Fusions acquisitions : pourquoi l’activité est si faible ?

Malgré une accumulation de liquidités record et des taux d’intérêt qui amorcent une phase de stabilité, le nombre de transactions entre entreprises reste à la traîne, à des niveaux historiquement bas sur la décennie écoulée. Les grands cabinets de conseil insistent : malgré la pression concurrentielle et des actionnaires toujours présents, le dynamisme attendu fait défaut.

L’écart de valorisation entre acquéreurs et cibles ne se résorbe pas, tandis que les réglementations se complexifient.
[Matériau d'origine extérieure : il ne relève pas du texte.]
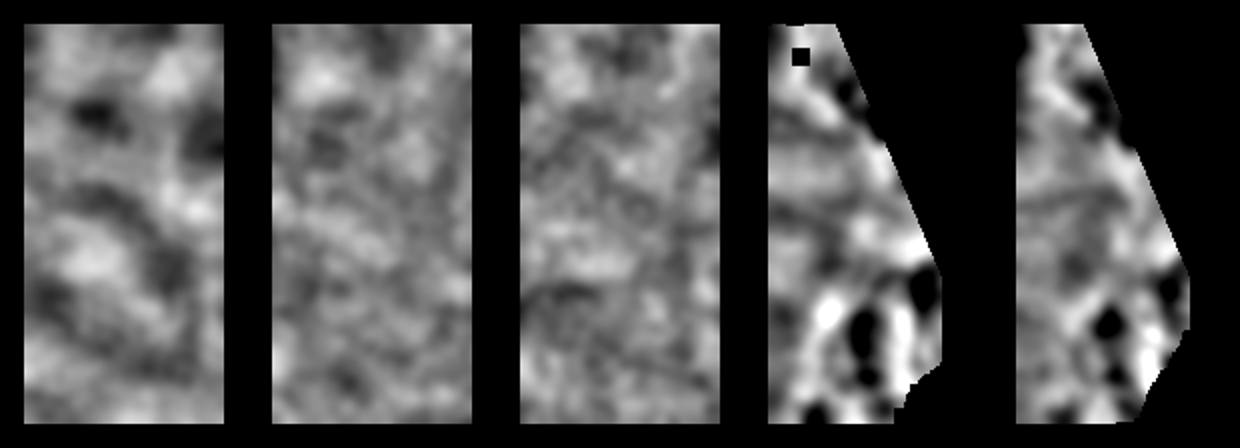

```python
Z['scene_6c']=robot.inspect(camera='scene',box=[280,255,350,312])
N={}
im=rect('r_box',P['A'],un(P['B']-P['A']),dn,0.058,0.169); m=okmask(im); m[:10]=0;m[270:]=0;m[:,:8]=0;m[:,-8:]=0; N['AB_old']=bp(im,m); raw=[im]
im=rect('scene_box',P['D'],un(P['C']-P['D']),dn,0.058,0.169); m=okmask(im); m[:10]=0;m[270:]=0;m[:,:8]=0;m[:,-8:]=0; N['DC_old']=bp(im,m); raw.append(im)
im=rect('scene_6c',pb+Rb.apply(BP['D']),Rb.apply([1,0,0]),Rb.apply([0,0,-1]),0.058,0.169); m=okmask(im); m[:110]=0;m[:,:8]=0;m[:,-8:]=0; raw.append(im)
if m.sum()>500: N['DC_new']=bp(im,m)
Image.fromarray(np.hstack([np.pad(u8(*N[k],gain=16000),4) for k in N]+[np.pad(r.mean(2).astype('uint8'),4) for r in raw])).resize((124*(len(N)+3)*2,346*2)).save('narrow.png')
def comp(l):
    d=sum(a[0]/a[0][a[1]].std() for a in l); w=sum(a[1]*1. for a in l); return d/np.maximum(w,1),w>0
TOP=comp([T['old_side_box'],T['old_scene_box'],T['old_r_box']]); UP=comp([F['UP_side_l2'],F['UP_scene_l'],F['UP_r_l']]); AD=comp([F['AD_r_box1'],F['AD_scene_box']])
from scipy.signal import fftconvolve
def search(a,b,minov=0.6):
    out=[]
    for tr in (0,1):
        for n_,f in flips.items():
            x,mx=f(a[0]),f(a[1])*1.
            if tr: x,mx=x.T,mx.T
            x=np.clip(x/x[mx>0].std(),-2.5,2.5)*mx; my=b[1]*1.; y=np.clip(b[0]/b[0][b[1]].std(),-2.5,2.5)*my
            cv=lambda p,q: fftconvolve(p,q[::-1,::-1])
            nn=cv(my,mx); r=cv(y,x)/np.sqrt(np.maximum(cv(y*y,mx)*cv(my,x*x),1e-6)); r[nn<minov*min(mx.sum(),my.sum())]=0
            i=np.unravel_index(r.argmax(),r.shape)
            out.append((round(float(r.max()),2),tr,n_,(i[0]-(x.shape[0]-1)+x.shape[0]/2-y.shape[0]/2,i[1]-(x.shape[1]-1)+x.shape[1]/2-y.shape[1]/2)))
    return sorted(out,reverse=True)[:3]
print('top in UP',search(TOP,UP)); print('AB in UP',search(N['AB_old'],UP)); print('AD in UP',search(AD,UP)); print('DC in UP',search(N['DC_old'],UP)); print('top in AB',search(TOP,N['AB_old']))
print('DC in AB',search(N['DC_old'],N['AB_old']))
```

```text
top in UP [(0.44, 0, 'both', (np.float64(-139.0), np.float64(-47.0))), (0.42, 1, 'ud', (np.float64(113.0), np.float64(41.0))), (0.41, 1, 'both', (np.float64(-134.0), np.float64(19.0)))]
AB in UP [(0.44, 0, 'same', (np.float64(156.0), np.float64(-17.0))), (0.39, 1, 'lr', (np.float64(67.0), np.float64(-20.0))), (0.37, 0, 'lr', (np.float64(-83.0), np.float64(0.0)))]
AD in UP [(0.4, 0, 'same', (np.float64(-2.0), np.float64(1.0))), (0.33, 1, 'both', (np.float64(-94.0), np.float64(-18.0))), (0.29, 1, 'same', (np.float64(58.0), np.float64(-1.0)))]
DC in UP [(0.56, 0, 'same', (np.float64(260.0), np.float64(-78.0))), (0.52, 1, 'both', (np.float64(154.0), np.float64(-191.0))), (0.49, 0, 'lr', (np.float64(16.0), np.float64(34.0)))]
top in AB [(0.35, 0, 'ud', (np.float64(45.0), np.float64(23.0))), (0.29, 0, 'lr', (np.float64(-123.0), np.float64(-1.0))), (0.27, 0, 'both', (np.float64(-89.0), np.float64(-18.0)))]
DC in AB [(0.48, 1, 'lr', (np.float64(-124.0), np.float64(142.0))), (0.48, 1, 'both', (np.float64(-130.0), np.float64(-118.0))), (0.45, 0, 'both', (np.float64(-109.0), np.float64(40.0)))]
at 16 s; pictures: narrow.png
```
À tout cela s’ajoute l’intégration, trop souvent négligée, qui s’avère un terrain miné et explique la multiplication des échecs.

Pourquoi observe-t-on autant d’échecs dans les fusions d’entreprises ?

Les fusions-acquisitions, miroir de l’économie mondialisée, brillent rarement par leur succès. Les ratios font grincer des dents : entre 60 % et 90 % des opérations n’atteignent pas la création de valeur anticipée. Ce rasoir à double tranchant est détaillé par le European M&A Institute et le Boston Consulting Group, peu importe l’échelle ou la latitude. Grandes entreprises cherchant à s’approprier un relais de croissance, PME espérant changer de ligue : toutes trébuchent sur le même obstacle.

À la lumière des études les plus récentes, plusieurs explications se détachent :

  • Pendant la phase préparatoire, selon le European M&A Institute, la réflexion reste souvent confinée à un petit cercle de dirigeants et d’intermédiaires financiers. Ce huis clos laisse les aspects humains et organisationnels dans l’ombre, ce qui sape les chances d’intégration.
  • Loin de n’être qu’une jonction de bilans, la fusion-acquisition oblige à composer avec les chocs entre cultures d’entreprise, la cohésion des équipes et le dialogue entre systèmes informatiques, tous terrains propices aux dérapages.

Le Mises Institute rappelle le lien étroit entre grandes vagues de fusions-acquisitions et conjoncture économique. À chaque tour de vis des taux d’intérêt, financer l’opération devient plus ardu, ce qui pousse à la retenue. Les actionnaires, qu’ils s’appellent retraités californiens ou veuves écossaises, veulent du résultat, et vite. Rares sont ceux qui acceptent la patience que réclame une réorganisation profonde.

Derrière chaque échec, on retrouve souvent les mêmes ingrédients : synergies surévaluées, tensions internes minimisées, obstacles techniques écartés avec légèreté. Une opération mal calibrée peut anéantir des milliards en un battement de cils.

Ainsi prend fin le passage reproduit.